Job Description
Architecting the Future of Intelligence.
Nexus Horizon Labs is seeking a visionary Future Systems Architect to lead the development of next-generation AI and Edge Computing infrastructure. In this pivotal role, you will bridge the gap between theoretical AI models and scalable, real-world deployment, ensuring our systems remain at the forefront of the 2026 technological landscape.
We are not just building software; we are defining the operational standard for tomorrow.

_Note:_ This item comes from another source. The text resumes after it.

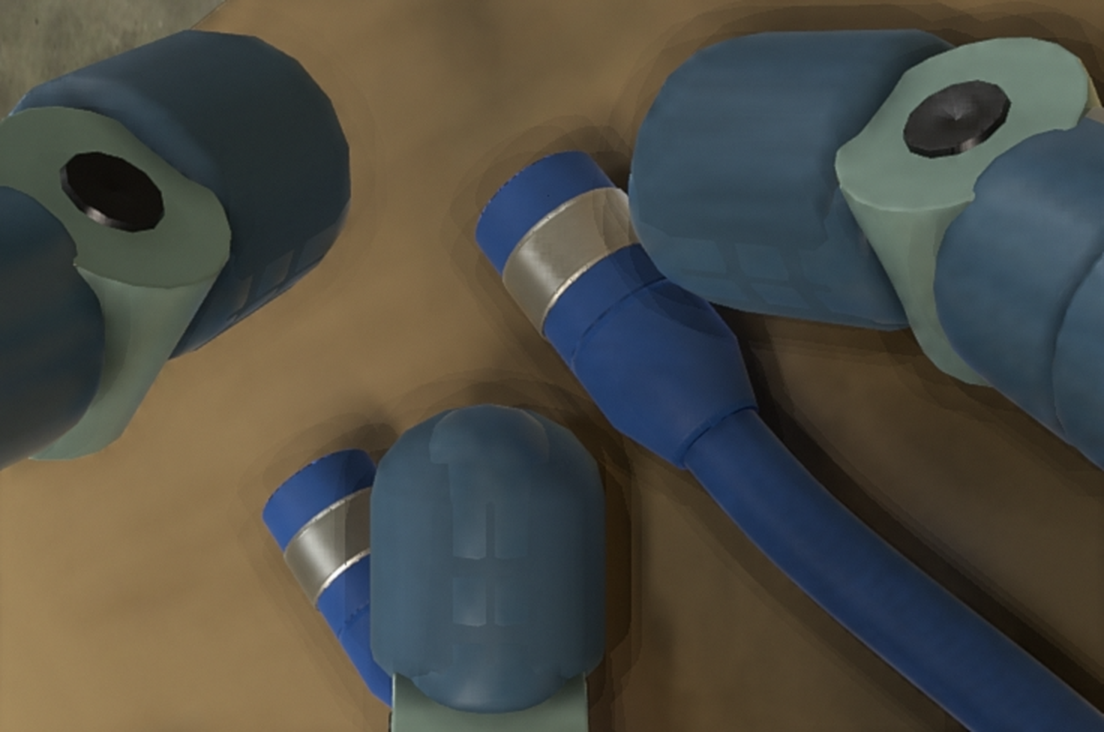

If you possess a deep understanding of distributed systems and a passion for pushing the boundaries of what is possible, we want to hear from you.
Responsibilities
- Lead System Architecture: Design and implement resilient, scalable distributed systems that integrate advanced Machine Learning models with edge devices.

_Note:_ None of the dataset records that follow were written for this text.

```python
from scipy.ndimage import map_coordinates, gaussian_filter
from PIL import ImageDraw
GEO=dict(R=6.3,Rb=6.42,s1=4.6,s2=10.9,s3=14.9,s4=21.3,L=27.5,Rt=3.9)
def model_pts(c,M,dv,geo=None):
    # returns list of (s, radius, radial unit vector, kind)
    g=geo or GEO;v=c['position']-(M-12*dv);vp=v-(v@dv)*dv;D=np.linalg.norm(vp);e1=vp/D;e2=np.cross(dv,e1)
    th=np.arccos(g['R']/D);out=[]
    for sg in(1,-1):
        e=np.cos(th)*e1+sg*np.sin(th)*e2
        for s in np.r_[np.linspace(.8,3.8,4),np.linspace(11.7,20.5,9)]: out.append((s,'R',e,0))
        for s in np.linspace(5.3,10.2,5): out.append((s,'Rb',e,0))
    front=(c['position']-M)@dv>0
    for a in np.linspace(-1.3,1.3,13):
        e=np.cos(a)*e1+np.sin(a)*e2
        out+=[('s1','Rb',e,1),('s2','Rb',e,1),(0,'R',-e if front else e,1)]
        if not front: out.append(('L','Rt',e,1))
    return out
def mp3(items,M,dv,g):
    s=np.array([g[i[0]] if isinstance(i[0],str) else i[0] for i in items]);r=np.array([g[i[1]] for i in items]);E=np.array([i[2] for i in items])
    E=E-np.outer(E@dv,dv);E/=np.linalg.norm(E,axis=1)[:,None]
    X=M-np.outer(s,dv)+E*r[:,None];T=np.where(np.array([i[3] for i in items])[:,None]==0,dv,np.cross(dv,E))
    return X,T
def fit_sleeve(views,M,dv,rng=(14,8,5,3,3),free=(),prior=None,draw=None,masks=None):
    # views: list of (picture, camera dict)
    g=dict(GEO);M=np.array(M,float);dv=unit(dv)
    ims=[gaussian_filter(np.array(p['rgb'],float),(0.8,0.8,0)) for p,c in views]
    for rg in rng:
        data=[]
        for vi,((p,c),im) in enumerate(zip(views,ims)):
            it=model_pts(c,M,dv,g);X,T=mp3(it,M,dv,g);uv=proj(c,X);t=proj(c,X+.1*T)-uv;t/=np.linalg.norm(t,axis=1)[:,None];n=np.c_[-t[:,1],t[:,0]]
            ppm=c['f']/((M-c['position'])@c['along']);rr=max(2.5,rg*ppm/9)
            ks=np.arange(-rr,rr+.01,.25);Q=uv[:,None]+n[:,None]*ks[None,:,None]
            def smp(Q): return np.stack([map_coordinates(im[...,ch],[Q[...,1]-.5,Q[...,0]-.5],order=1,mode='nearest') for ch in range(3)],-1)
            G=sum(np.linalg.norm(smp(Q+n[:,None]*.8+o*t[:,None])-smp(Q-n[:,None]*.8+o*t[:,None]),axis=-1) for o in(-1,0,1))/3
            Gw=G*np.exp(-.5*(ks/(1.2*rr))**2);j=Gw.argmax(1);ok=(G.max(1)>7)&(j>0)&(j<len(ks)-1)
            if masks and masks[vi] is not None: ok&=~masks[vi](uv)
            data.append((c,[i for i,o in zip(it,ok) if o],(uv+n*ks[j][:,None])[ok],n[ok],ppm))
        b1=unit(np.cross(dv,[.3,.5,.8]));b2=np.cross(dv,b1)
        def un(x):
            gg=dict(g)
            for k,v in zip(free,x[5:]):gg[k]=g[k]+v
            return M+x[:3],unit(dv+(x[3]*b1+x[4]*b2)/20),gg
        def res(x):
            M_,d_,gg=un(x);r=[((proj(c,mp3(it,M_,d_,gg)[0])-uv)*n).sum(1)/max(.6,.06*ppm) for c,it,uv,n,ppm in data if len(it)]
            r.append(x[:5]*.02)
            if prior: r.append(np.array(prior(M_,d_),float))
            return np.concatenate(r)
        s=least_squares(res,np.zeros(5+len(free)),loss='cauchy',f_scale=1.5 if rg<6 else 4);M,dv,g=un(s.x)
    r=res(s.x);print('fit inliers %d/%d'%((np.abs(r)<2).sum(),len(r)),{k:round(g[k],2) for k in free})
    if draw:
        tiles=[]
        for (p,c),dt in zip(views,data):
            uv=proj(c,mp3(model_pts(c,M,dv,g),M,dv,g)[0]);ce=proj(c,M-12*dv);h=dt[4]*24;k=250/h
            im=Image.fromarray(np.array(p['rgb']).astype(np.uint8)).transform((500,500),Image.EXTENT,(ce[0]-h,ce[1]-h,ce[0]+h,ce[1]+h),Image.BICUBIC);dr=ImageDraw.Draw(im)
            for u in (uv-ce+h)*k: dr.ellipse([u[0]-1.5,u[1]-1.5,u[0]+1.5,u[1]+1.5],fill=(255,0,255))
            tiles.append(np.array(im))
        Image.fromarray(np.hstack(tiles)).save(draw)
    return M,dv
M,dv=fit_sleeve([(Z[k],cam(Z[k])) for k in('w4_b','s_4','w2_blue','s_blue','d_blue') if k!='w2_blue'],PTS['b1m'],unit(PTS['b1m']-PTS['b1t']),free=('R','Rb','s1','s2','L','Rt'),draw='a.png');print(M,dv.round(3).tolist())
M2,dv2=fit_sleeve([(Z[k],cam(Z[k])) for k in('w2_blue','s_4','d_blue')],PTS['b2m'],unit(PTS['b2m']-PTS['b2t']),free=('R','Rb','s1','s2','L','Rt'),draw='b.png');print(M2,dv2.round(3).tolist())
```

- R&D Leadership: Drive research and development initiatives focused on predictive analytics, quantum-resistant encryption, and autonomous infrastructure management.

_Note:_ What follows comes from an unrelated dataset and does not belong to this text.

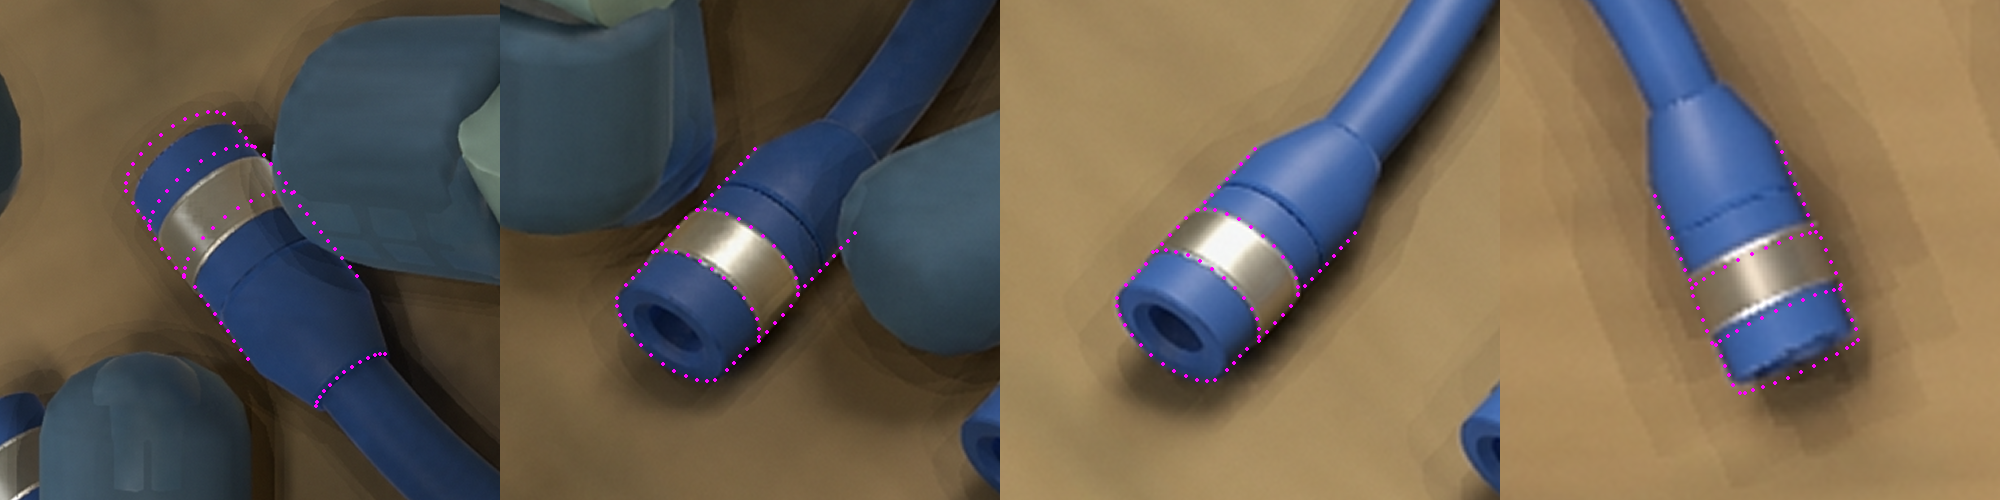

- Cross-Functional Collaboration: Partner with data scientists, software engineers, and product managers to translate complex technical requirements into robust engineering solutions.
- Performance Optimization: Continuously monitor system health and optimize data pipelines to ensure sub-millisecond latency in high-throughput environments.
- Security Implementation: Establish and enforce best-in-class security protocols and compliance standards for all future-facing data architectures.
- Mentorship: Cultivate a high-performance engineering culture by mentoring junior architects and fostering technical excellence.
Qualifications
- Education: Bachelor’s or Master’s degree in Computer Science, Electrical Engineering, or a related field (PhD preferred).
- Experience: 8+ years of experience in systems architecture, with at least 3 years leading teams in cloud-native environments.
- Technical Stack: Proficiency in Python, Go, or Rust; extensive experience with Kubernetes, Docker, and microservices; deep knowledge of AWS, Azure, or Google Cloud Platform.
- AI Integration: Strong understanding of integrating AI/ML models into production systems, particularly experience with TensorFlow, PyTorch, or ONNX.
- Problem Solving: Demonstrated ability to solve complex, ambiguous problems in high-stakes environments.
- Soft Skills: Exceptional communication skills with the ability to articulate complex technical concepts to non-technical stakeholders.